Project Native Informant presents a three person exhibition with Kathryn Kerr, Antonia Kuo and Leslie Martinez on the nature of transformation and belief. Titled Phosphor, all three artists share a conceptual and formal process of alchemy, transforming what was once mire and murky into light and brightness. In phosphorescence, a solid material is exposed to radiation such as ultraviolet light or an electron beam, and what was once dark, hidden, forbidden, is illuminated, uncovered, accessible. Kerr, Kuo and Martinez are collectors of materials — be it iconography drawn from the internet, from personal memories or photographs, or objects imbued with...
Project Native Informant presents a three person exhibition with Kathryn Kerr, Antonia Kuo and Leslie Martinez on the nature of transformation and belief. Titled Phosphor, all three artists share a conceptual and formal process of alchemy, transforming what was once mire and murky into light and brightness. In phosphorescence, a solid material is exposed to radiation such as ultraviolet light or an electron beam, and what was once dark, hidden, forbidden, is illuminated, uncovered, accessible.
Kerr, Kuo and Martinez are collectors of materials — be it iconography drawn from the internet, from personal memories or photographs, or objects imbued with affect. Through processes of transformation in the studio all three reveal studies of light, space and memory.
Kerr, Kuo and Martinez asks the viewer to look deeply, to suspend disbelief and take conceptual leaps of faith. The critic James Elkins describes the process of painting akin to the way all three artists approach their work: “To an artist, a picture is both a sum of ideas and a blurry memory of “pushing paint,” breathing fumes, dripping oils and wiping brushes, smearing and diluting and mixing. Bleary preverbal thoughts are intermixed with the namable concepts, figures and forms that are being represented. The material memories are not usually part of what is said about a picture, and that is a fault in interpretation because every painting captures a certain resistance of paint, a prodding gesture of the brush, a speed and insistence in the face of mindless matter: and it does so at the same moment, and in the same thought, as it captures the expression of a face.” For Kerr, Kuo and Martinez, thinking and doing, making and becoming, are inherent and equivalent processes. What we see in their works are luminous and transparent revelations of making. Equally, each artist asks the viewer to behold the new and fantastical worlds they inhabit.

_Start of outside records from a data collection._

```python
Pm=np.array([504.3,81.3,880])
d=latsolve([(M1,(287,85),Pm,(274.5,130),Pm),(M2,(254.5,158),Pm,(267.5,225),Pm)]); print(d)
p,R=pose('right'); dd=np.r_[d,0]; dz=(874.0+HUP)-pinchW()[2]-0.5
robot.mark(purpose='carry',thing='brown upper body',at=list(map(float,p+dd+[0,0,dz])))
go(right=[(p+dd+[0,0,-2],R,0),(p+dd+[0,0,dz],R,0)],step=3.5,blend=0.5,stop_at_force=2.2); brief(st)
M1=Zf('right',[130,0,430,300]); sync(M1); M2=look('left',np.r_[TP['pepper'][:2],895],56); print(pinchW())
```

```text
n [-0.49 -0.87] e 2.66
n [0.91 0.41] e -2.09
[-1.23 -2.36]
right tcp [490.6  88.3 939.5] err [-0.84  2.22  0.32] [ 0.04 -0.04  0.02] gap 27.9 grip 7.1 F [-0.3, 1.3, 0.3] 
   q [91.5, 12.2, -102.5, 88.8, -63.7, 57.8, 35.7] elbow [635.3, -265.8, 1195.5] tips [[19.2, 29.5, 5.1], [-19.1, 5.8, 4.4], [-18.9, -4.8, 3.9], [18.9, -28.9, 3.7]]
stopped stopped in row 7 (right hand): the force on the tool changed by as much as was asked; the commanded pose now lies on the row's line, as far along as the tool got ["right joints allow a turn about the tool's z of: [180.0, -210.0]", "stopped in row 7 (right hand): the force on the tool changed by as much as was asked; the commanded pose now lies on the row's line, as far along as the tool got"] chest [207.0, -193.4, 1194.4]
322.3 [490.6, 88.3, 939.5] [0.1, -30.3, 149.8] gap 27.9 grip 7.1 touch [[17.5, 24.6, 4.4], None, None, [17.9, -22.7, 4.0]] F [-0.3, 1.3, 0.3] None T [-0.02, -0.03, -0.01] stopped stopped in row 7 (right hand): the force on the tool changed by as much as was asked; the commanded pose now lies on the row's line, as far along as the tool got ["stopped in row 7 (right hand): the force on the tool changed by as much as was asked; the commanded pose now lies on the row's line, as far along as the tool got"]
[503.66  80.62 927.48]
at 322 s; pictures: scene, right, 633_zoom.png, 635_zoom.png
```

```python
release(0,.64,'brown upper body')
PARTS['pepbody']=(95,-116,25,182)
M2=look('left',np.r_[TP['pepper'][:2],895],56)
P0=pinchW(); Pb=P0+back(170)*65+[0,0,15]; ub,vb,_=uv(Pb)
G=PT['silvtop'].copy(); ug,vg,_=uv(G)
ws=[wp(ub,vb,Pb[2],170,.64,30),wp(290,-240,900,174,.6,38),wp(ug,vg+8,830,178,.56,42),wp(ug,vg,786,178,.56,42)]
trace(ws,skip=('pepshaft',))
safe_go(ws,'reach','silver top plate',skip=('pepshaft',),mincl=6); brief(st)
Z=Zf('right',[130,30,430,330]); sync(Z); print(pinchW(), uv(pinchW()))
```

Rather than literal representations of objects or gestures of pure abstraction, Kerr’s paintings appear as portals or fragments of time and memory. Her compositions seem fleeting, but grounded, hovering between time and space. The paintings are more than a compilation of references but vast collections of information — iconography, gestures, scavenges. They appear to draw from collective memory or landscape, not as appropriation, but as an attitude, a reflection of the artist. They seem to tell open ended narratives or dreams. Kerr's recent paintings exude an emergence of colour and form from a darkened or muddied atmosphere, a luminesce which appears to reveal something previously concealed, a kind of interior logic of the painting itself. In Kerr’s paintings, the act of viewing is itself a form of scavenging.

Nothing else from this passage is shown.